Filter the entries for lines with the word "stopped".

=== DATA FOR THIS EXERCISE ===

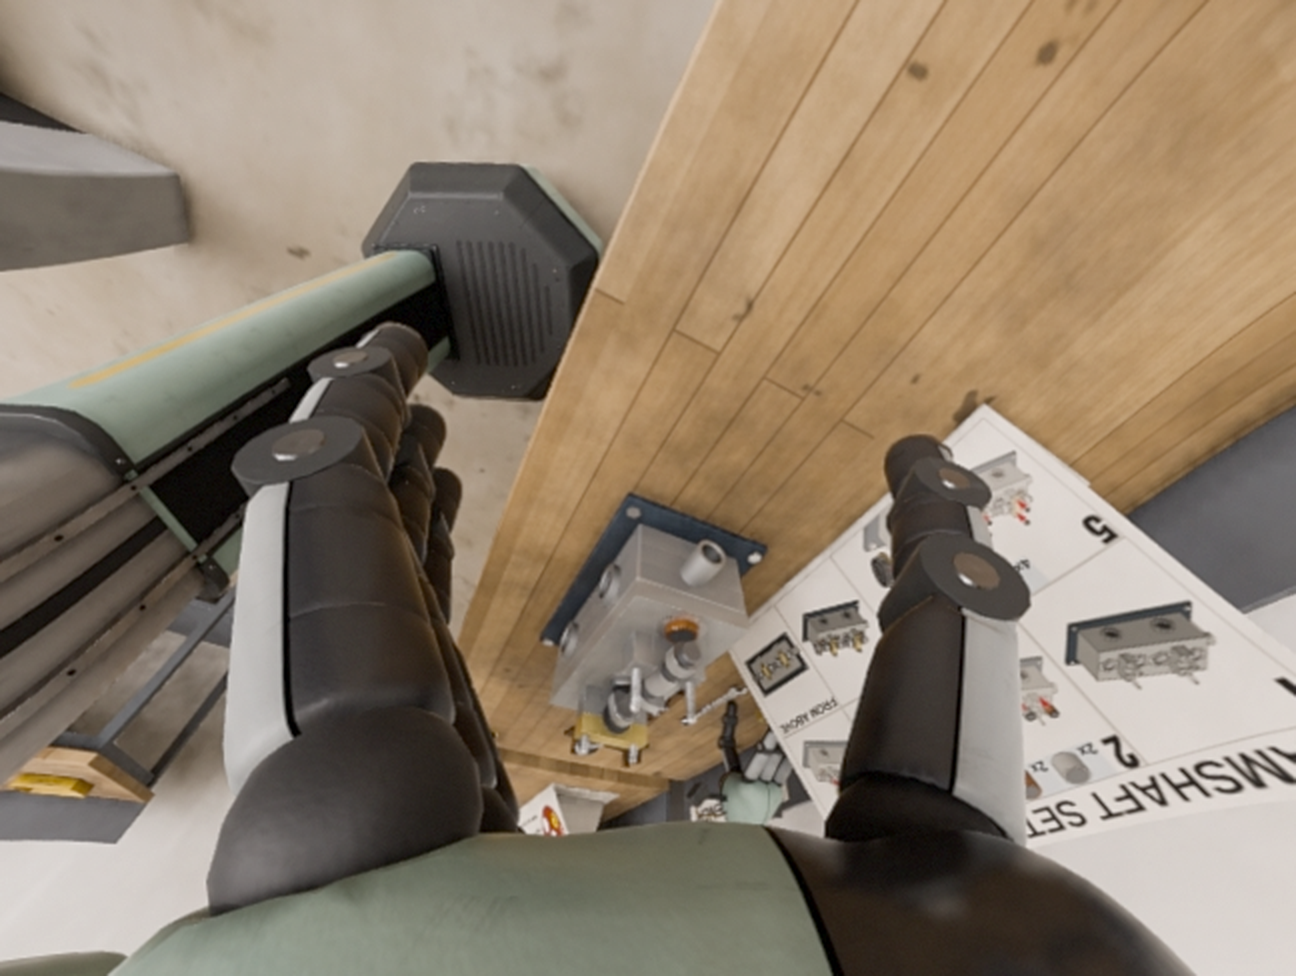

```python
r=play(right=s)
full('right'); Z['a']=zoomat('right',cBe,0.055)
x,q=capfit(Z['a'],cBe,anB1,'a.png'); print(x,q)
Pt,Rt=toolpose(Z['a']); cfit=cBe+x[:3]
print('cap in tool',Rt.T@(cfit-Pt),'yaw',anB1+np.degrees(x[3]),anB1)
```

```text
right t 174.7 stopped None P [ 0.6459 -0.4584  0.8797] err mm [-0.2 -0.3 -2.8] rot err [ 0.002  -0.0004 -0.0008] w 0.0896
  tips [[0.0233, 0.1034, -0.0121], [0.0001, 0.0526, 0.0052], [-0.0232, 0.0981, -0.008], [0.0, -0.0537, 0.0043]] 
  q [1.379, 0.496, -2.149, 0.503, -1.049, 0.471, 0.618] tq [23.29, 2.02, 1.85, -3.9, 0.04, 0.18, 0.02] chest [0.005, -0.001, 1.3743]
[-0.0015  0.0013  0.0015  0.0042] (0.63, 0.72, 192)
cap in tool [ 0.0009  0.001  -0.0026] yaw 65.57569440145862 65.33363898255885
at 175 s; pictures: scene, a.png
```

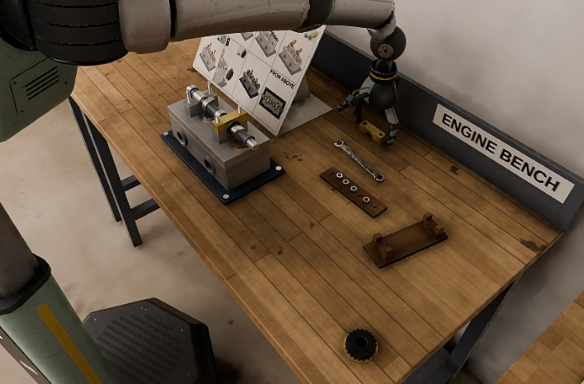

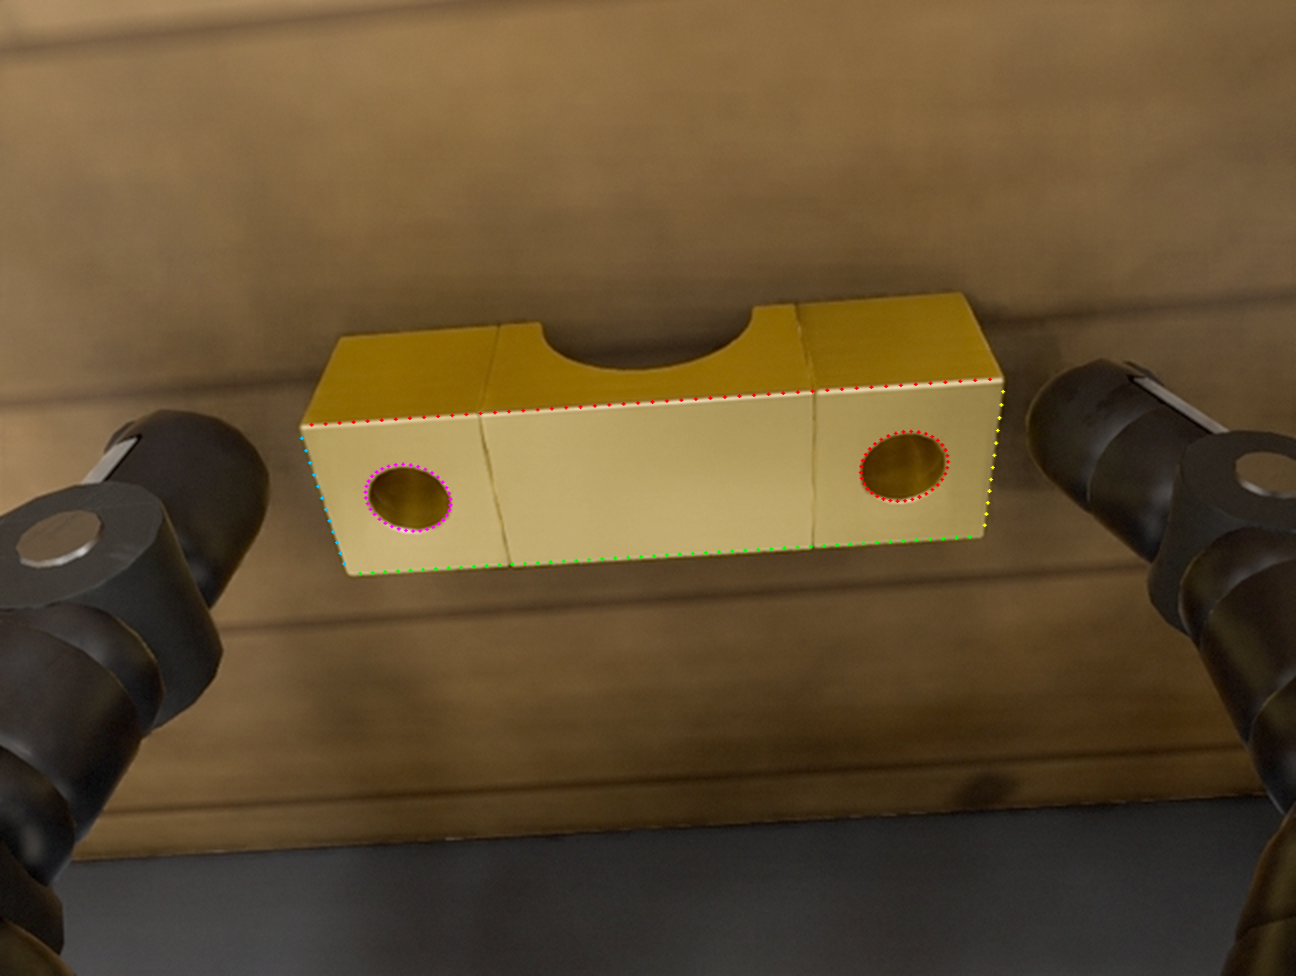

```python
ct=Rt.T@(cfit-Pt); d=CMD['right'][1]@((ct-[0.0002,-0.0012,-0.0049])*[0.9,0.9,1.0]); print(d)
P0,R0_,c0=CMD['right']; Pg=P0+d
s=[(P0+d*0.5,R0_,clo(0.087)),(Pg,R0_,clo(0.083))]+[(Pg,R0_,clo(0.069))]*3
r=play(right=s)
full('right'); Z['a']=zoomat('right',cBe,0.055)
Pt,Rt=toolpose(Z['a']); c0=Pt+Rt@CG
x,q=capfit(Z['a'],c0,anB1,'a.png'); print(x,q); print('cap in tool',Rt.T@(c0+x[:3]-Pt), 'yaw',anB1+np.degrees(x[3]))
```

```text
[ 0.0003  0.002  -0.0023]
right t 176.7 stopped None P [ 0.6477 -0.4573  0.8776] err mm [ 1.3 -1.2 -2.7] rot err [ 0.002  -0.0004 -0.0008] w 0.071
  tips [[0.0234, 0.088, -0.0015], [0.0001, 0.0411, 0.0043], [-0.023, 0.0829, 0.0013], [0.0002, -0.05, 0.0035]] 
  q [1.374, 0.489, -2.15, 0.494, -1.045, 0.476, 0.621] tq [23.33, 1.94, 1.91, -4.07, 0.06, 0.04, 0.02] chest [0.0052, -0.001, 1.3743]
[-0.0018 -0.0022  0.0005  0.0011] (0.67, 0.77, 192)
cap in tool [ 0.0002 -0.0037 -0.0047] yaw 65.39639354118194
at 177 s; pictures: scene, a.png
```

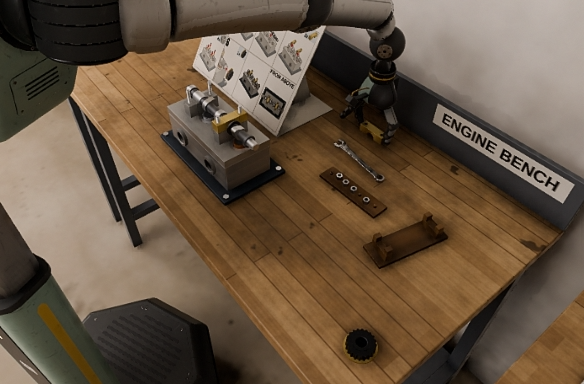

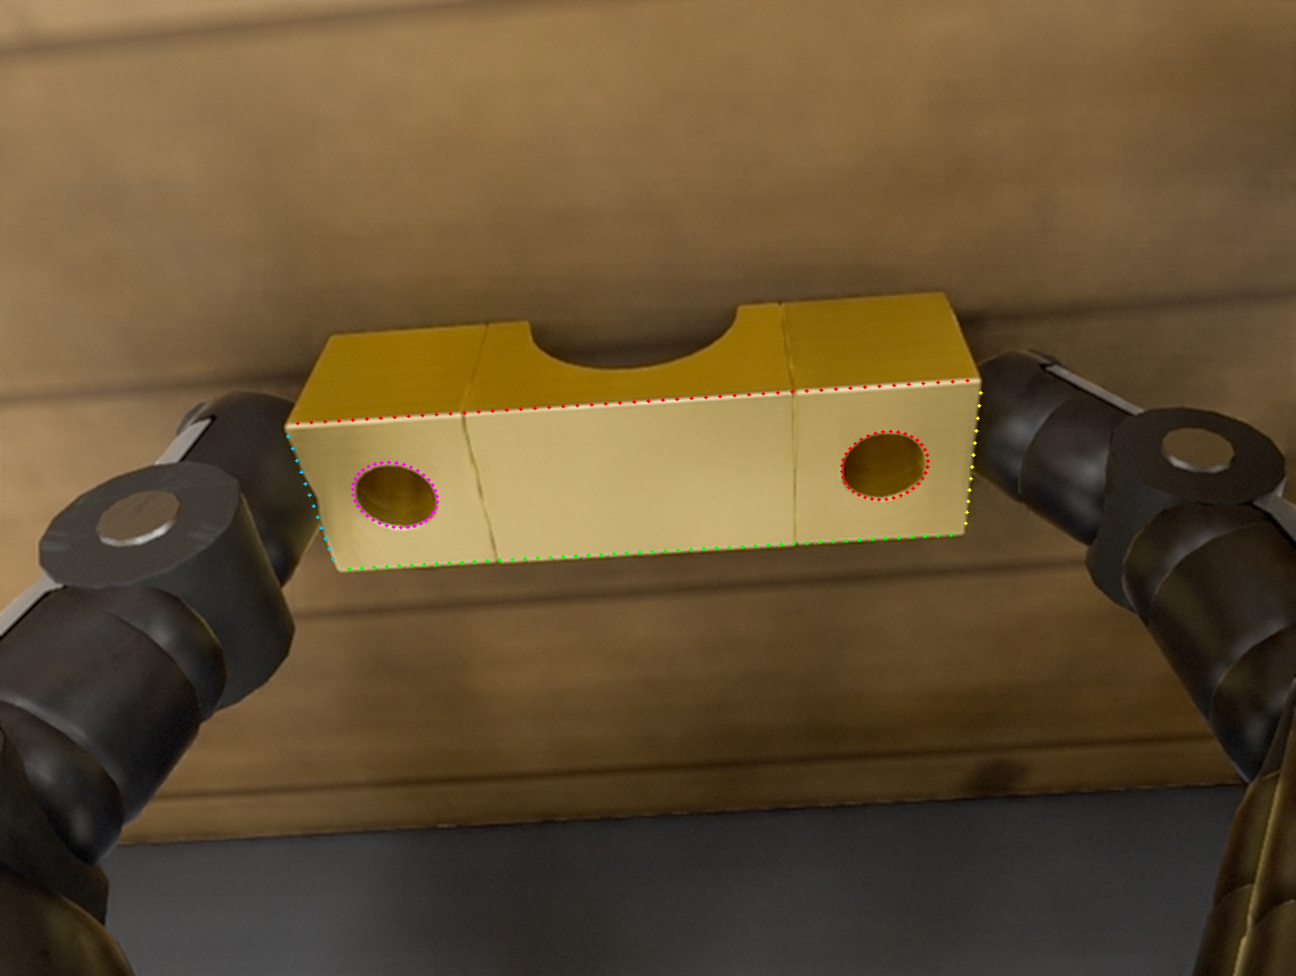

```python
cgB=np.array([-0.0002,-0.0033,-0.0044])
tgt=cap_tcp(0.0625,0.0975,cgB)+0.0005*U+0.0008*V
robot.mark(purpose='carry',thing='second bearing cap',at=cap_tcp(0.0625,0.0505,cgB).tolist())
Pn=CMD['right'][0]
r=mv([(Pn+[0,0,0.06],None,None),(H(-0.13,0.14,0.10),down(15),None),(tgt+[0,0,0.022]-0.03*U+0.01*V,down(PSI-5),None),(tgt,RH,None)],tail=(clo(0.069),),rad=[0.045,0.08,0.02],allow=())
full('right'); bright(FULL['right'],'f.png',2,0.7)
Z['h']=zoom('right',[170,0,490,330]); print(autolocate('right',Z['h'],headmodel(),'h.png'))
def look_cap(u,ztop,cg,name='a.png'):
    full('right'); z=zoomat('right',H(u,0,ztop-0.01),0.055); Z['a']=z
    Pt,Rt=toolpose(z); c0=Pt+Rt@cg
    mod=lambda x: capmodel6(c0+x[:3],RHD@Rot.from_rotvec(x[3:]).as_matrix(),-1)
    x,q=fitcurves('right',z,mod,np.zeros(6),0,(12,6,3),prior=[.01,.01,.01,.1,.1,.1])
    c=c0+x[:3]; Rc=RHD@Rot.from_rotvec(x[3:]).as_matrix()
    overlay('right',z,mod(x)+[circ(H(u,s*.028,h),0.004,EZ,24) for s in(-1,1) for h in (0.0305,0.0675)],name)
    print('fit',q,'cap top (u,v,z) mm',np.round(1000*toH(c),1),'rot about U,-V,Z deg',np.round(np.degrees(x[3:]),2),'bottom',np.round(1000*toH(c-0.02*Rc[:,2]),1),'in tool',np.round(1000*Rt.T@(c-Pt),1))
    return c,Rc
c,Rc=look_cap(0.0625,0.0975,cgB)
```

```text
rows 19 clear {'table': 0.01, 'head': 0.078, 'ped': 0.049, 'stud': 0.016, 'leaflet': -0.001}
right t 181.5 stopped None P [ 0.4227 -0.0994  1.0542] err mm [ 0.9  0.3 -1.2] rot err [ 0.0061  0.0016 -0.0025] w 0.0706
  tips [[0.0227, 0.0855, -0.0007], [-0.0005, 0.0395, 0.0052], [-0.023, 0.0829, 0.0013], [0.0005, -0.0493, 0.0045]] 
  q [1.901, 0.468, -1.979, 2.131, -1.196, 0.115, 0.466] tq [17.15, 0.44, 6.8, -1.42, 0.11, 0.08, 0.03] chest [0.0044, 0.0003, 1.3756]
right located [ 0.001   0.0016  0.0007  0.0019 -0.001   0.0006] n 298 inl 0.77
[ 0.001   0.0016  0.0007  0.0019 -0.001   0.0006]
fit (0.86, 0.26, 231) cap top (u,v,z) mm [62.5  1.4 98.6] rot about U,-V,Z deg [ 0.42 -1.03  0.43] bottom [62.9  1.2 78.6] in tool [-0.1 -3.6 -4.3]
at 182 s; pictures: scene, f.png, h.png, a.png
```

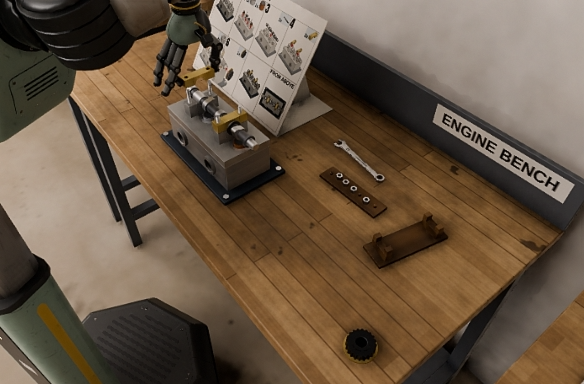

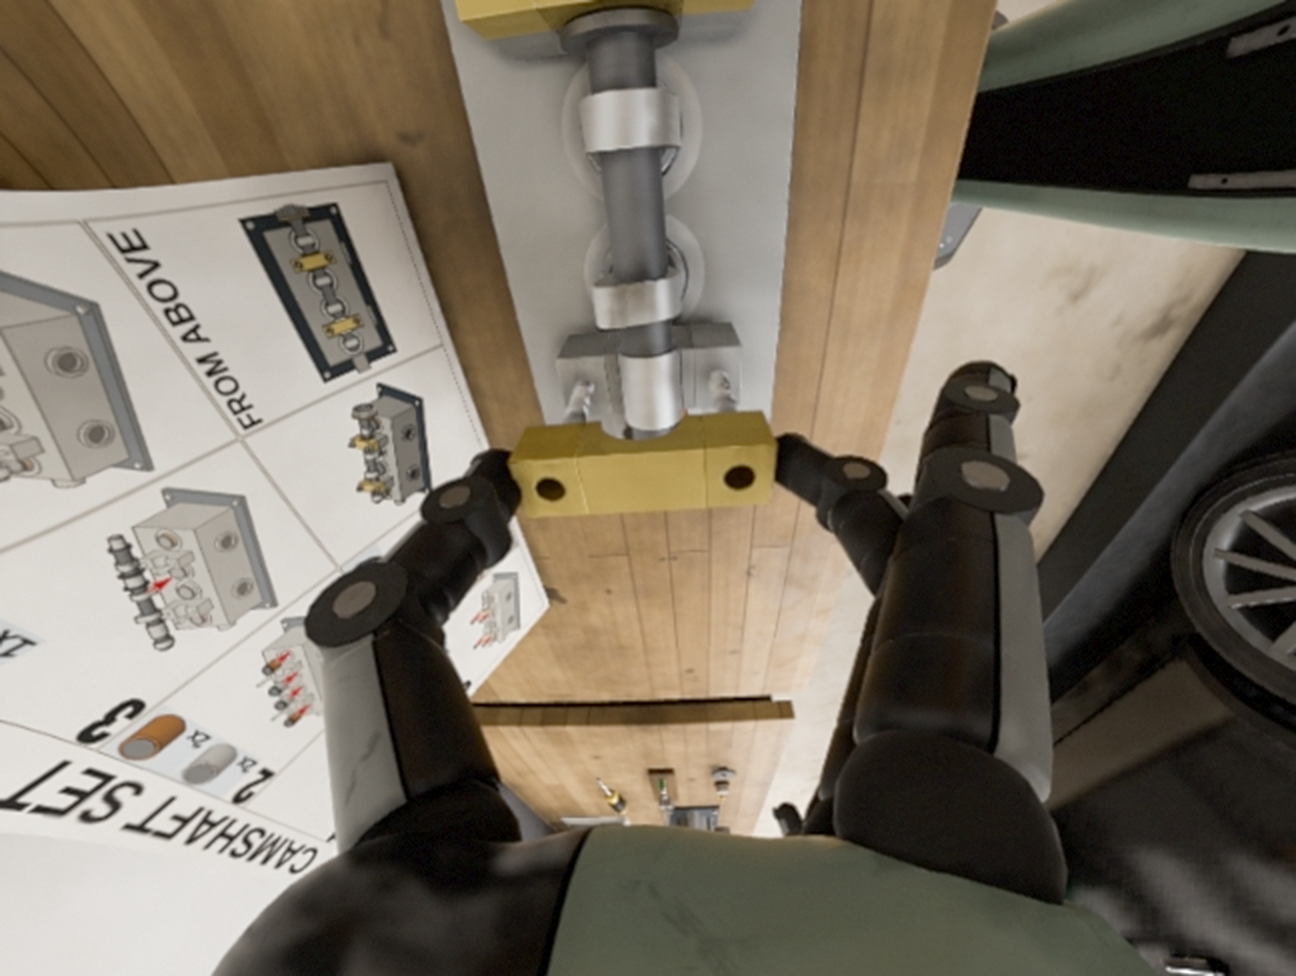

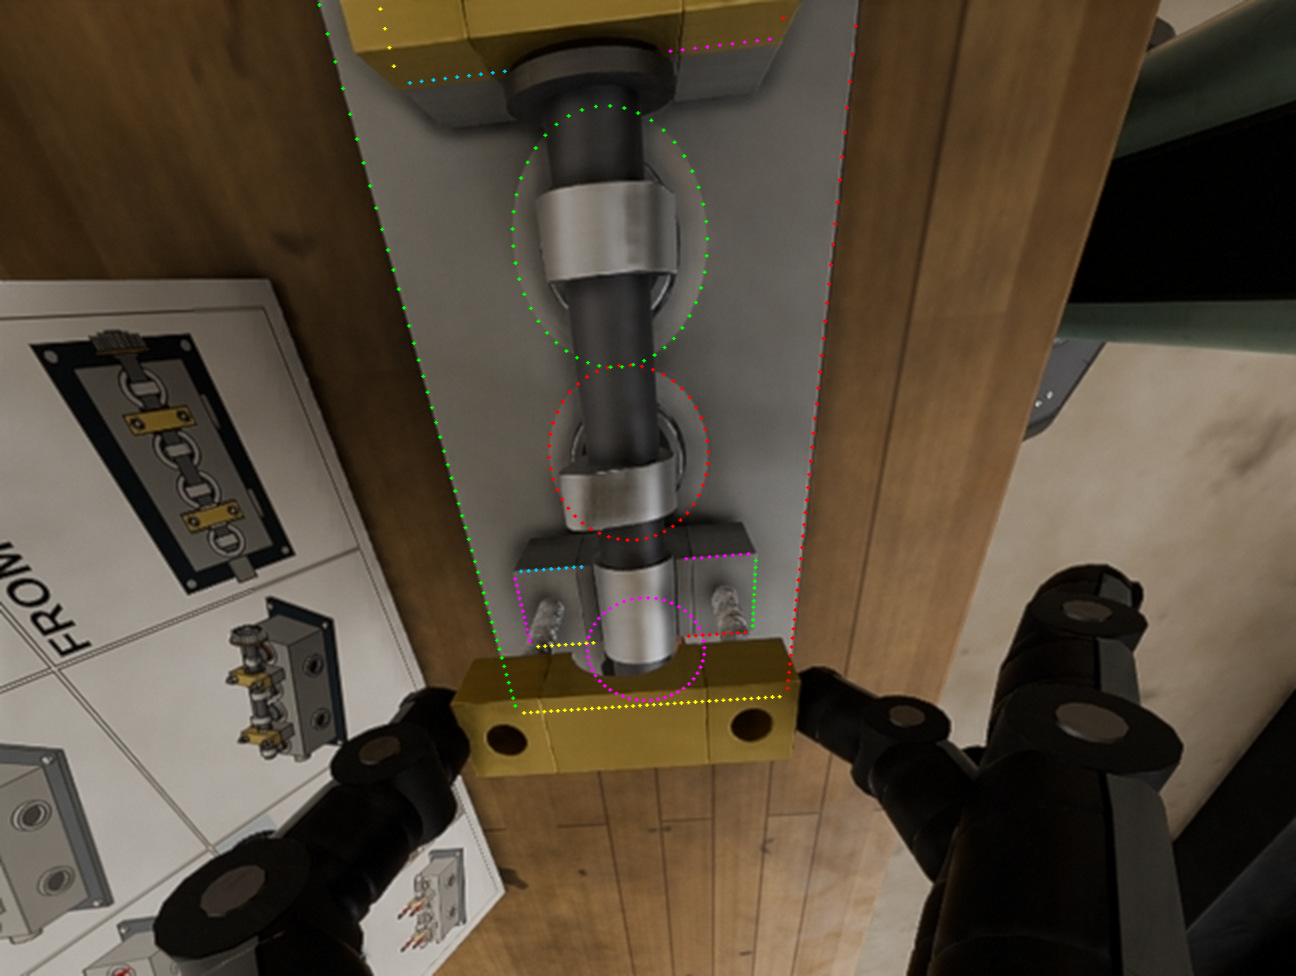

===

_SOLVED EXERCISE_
right t 174.7 stopped None P [ 0.6459 -0.4584  0.8797] err mm [-0.2 -0.3 -2.8] rot err [ 0.002  -0.0004 -0.0008] w 0.0896
right t 176.7 stopped None P [ 0.6477 -0.4573  0.8776] err mm [ 1.3 -1.2 -2.7] rot err [ 0.002  -0.0004 -0.0008] w 0.071
right t 181.5 stopped None P [ 0.4227 -0.0994  1.0542] err mm [ 0.9  0.3 -1.2] rot err [ 0.0061  0.0016 -0.0025] w 0.0706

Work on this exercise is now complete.